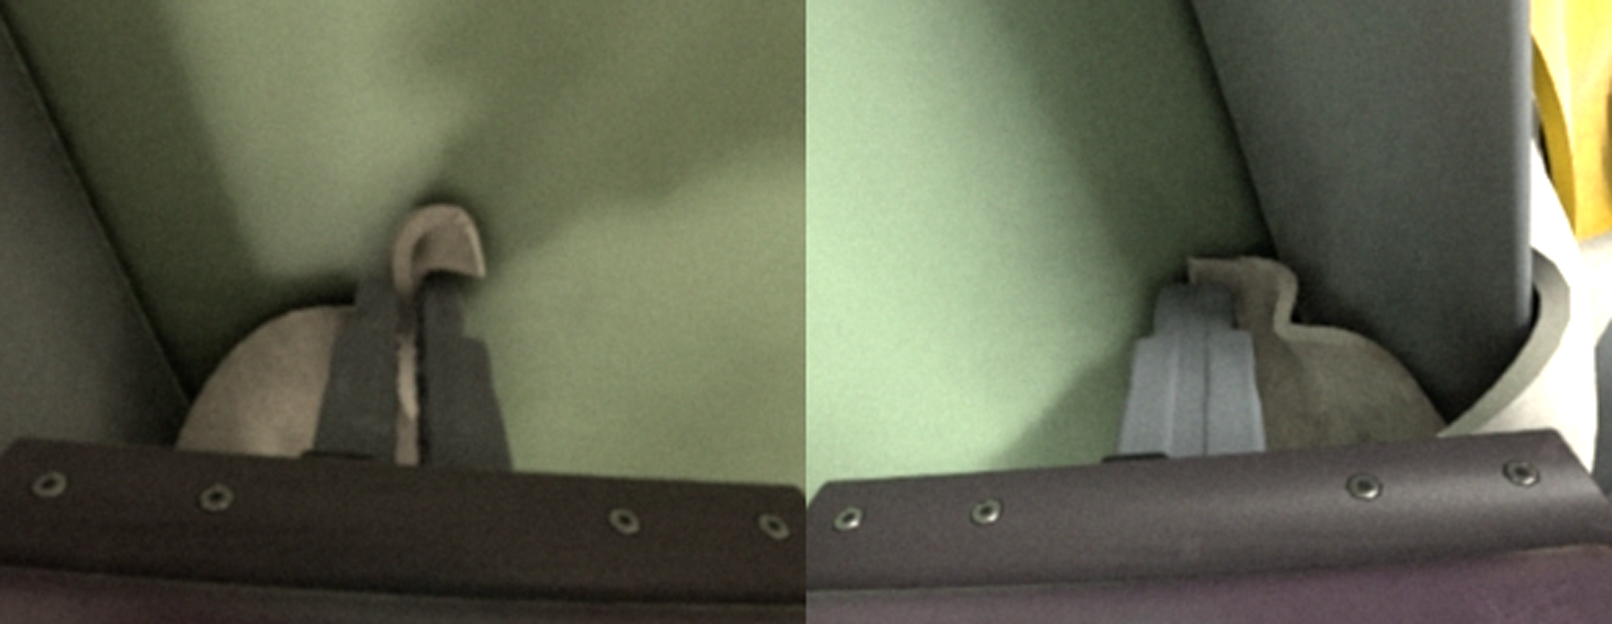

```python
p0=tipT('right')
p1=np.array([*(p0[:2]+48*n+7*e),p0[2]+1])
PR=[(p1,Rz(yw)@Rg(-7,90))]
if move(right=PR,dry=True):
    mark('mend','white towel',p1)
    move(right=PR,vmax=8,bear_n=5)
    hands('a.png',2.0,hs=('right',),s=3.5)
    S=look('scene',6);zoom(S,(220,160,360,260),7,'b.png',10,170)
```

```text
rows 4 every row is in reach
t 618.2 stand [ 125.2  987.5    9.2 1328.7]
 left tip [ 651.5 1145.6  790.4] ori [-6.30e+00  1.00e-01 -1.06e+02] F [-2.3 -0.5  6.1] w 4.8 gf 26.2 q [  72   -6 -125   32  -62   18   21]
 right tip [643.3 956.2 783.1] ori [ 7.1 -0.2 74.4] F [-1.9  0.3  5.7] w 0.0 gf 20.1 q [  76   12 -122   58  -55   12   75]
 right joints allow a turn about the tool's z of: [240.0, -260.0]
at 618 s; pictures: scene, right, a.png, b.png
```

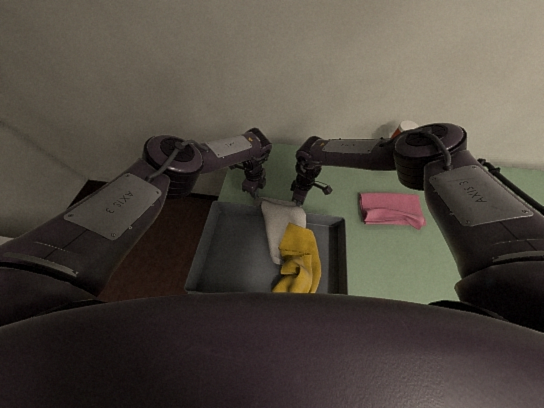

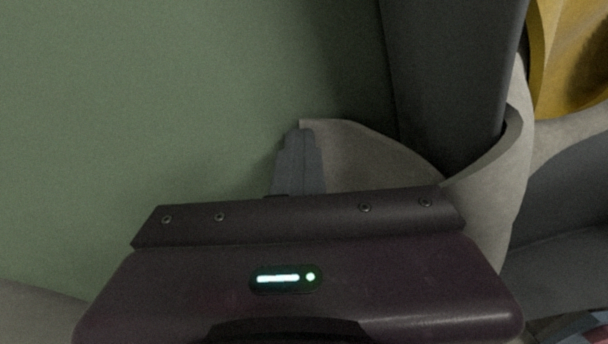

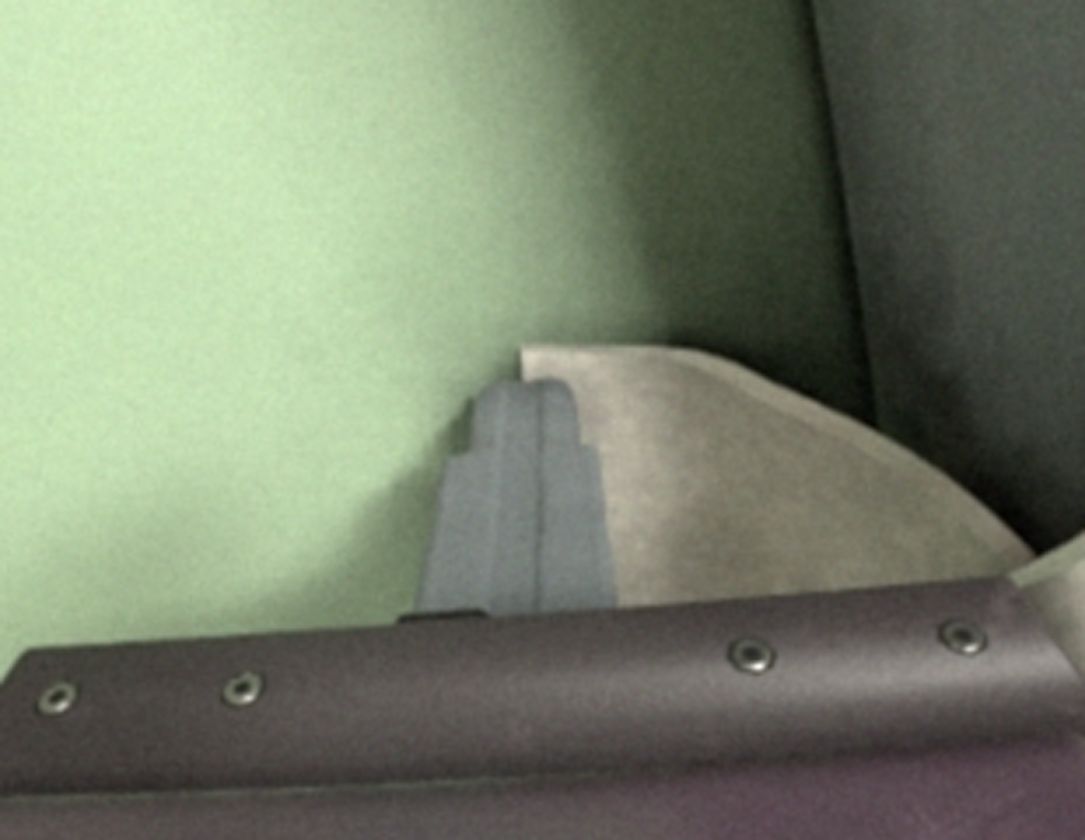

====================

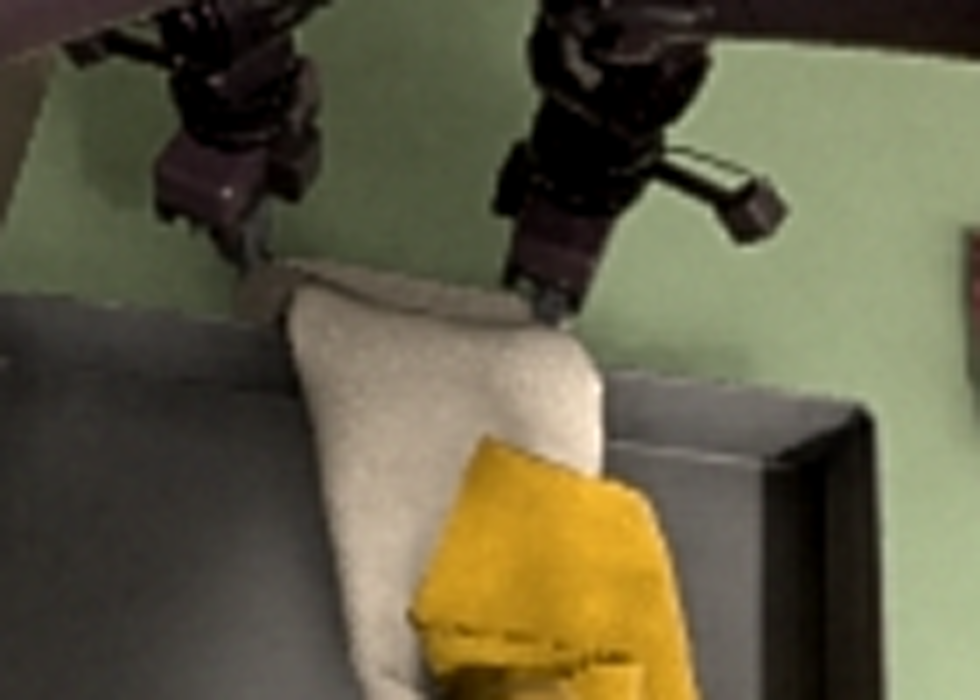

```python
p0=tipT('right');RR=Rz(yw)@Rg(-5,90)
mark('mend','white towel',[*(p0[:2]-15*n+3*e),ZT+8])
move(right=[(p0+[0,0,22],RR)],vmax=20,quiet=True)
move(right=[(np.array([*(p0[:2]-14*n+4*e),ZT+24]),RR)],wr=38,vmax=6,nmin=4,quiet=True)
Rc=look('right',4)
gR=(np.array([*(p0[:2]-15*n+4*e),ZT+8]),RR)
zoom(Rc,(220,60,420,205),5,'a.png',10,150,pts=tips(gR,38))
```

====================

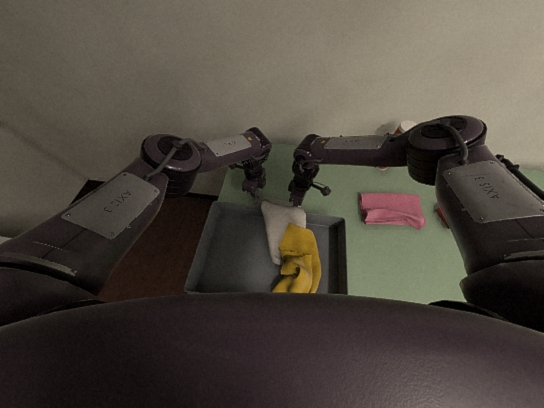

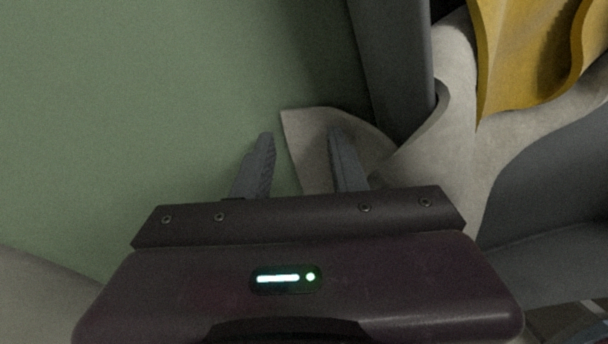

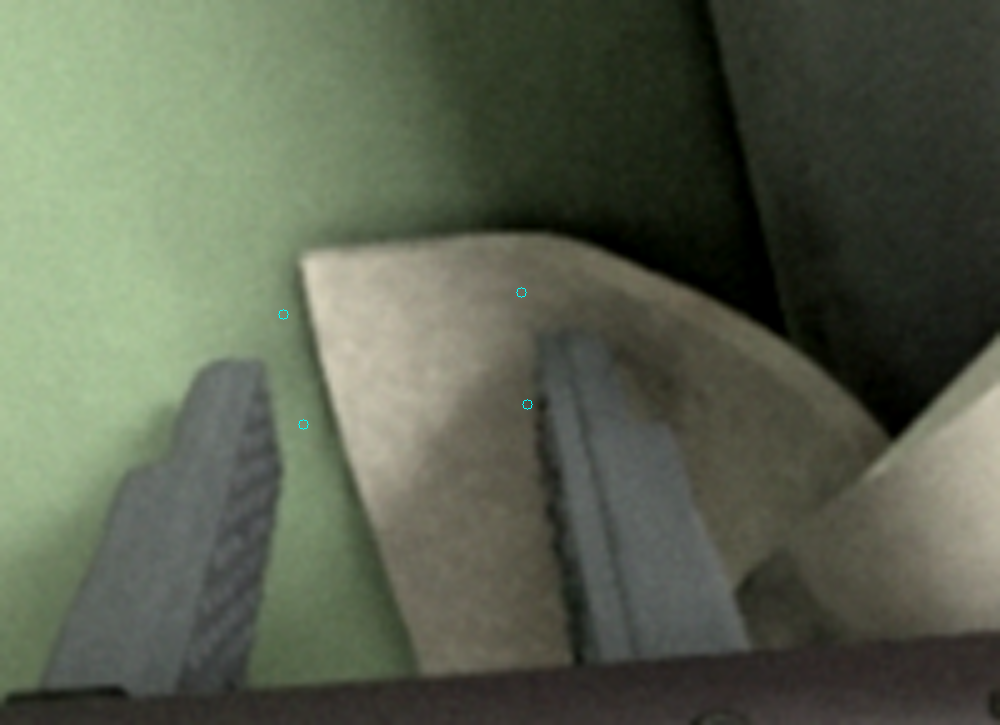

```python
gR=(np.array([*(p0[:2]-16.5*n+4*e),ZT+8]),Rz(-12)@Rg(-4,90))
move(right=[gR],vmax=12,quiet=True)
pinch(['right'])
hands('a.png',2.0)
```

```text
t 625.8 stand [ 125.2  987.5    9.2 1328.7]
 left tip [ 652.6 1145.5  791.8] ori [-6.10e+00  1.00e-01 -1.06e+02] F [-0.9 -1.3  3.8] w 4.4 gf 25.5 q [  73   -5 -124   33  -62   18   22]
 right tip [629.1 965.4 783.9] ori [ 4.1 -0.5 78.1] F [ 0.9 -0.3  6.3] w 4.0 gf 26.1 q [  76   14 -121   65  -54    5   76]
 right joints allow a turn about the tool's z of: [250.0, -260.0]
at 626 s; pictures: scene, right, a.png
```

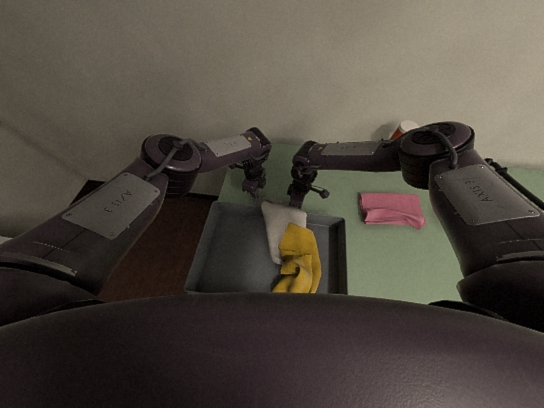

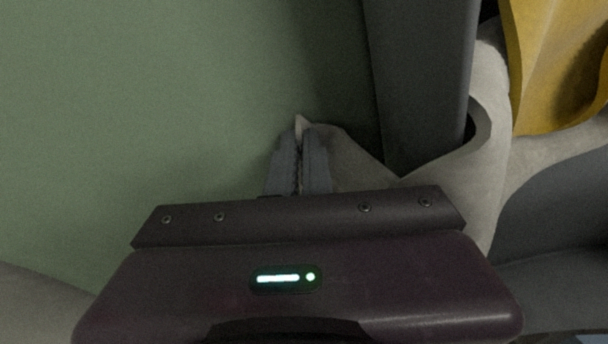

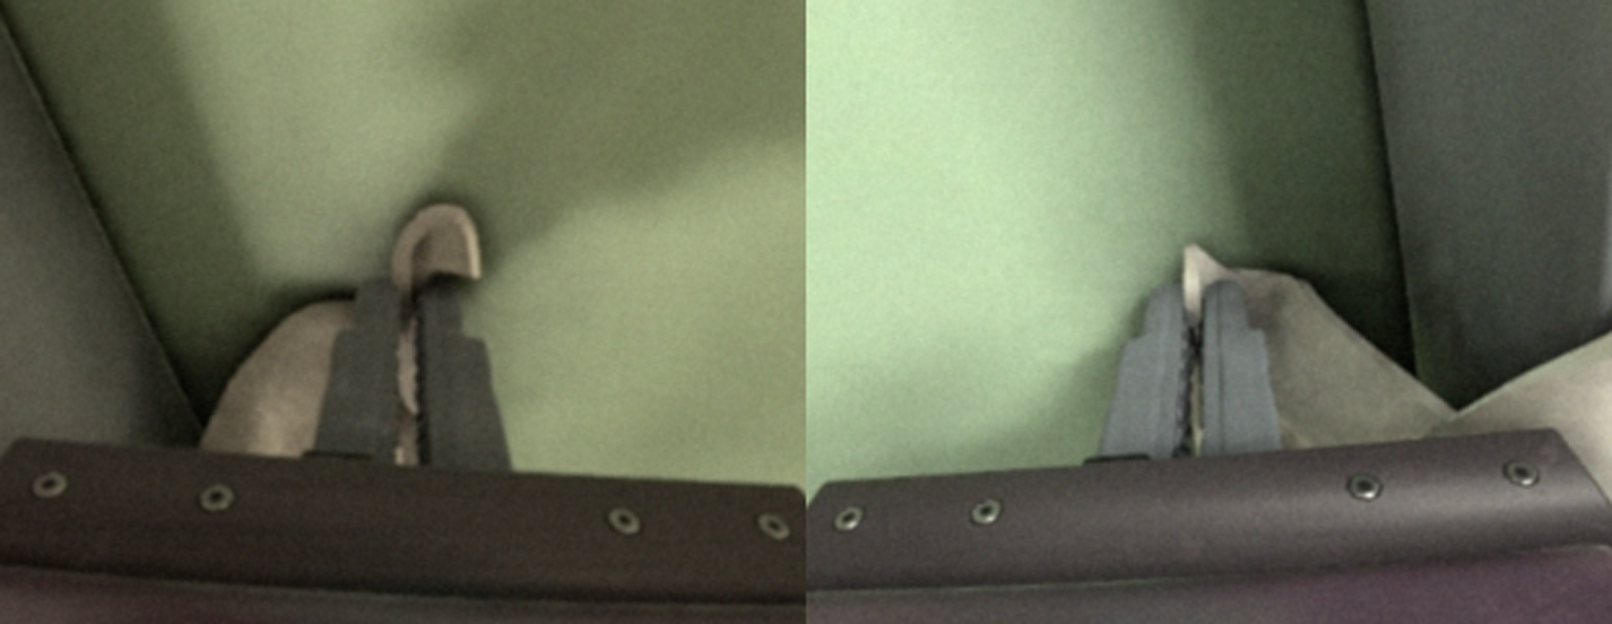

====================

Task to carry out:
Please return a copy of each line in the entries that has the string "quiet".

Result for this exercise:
move(right=[(p0+[0,0,22],RR)],vmax=20,quiet=True)
move(right=[(np.array([*(p0[:2]-14*n+4*e),ZT+24]),RR)],wr=38,vmax=6,nmin=4,quiet=True)
move(right=[gR],vmax=12,quiet=True)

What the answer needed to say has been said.